Jira's raise to power is one of those things I would never understand. Such a horribly designed tool. Today is much better, yes, but it is so over-engineer and at the same time lacks so many things.
The first time I used it around 2007 I thought it was great. It was basic, but did everything that I wanted ( I’d didn’t care about the project management that maybe didn’t even exist back then I don’t remember ).
I think that it’s been diverted from its original purpose,and is now indeed horribly complicated since it’s supposed to be all in one package.
I’ve also noted that in large companies the quality of the product for end users, as long as it’s not a massive drag on productivity or on recruitment and is not core business, is irrelevant and that other factors are more important ( costs, contracts , easy to install integrate and maintain, quality of support, breadth of use within the company etc ). This makes atlassian a natural superpower.
Unless you were a non-technical person — then it was a confusing mess. I think this is part of why Jira did so well, it was more approachable to non-devs.
PM like it because they can break it until it fits their worldview. I've worked at 3 orgs in a row where the JIRA was a complete fucking broken mess because the process in it didn't match reality but someone thought it did.
This is exactly it - it's "Enterprise" so you can (pretty easily, to be honest) make it fit your workflow.
The problem is that the workflow you officially have and wish you used is almost never the actual workflow, so it becomes horribly confused and insane.
Yeah, my cynical experience with B2B business software is that it becomes shitty and encrusted via special-case customizations (or worse, customizability.)
Even for internal projects, a lot of money is thrown at software because the corporation has decided (rightly or wrongly) that it's easier than changing process, culture, personnel, or internal incentives.
For example, salespeople on commission were closing not-very-profitable deals. The response was to layer in a complicated project feasibility/profitability estimation logic, configuration features for an "approval" org-chart hierarchy between users, and various new triggers to block the workflow at particular steps and e-mail people to come click and approval button... I still feel it would have (should have?) been better to change how the sales commissions worked.

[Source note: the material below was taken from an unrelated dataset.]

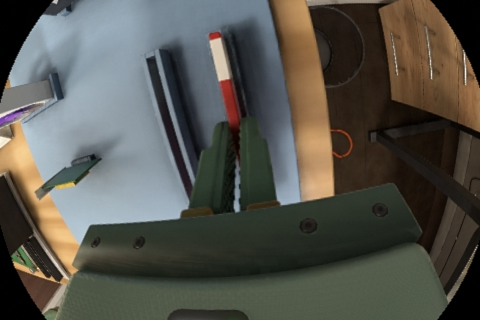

Jira may be over-engineered, but I don't think it lacks anything. You can always get a plugin if something is missing. Our corpo Jira crawled because of a stupendous amount of plugins (close to a thousand). Once we had a Jira clean-up operation done, it became magically fast.
Huh - that seems a very basic missing feature in the cloud version. We use bog-standard self-hosted JIRA and markdown editing is basic working functionality. People also add mermaid diagrams/charts to the issue. As well as custom diagram plugins, excel sheets and a whole gamut of documents.
Replace Jira with Microsoft and this is the same complaint from the 90's/2000's about a business company that delivers features rather than making nerds happy. Nobody likes it, yet everybody uses it.
I think it's fundamentally easy to use once you get it set up, it's just absolutely madness in terms of configuration. But you can easily manage a backlog, sprints, update tickets, etc, plus they have a query language (JQL) that you can use to make widgets that are useful (although many of those should just be defaults). It's got a lot of flexibility in terms of required fields, forms, workflows, etc.
It's very easy to understand, developers just refuse to accept it for undermining their strongly held beliefs regarding success in the software industry.
It's true you need working software, but without sales and operations doing their part, the software will be scraped when the company folds.
Sales and operations get away with everything because they're the beating heart of any successful organization.
Yes, Jira is powerful, flexible and allows tons of stuff to be done. It can really store tons of data, accept workflows, etc.
But that thing is slow as a snail. Even if it's an on-prem installation. I want nimble tools.
I know it's a very unpopular opinion, but I'll take a fast Redmine over a slow Jira all day, every day.
P.S.: Another slow tool like this is OpenStack. Every CLI command, every web UI click means a ping-pong of 20 REST requests. At least, when it works, it works, which is 100% of the time if it's configured correctly.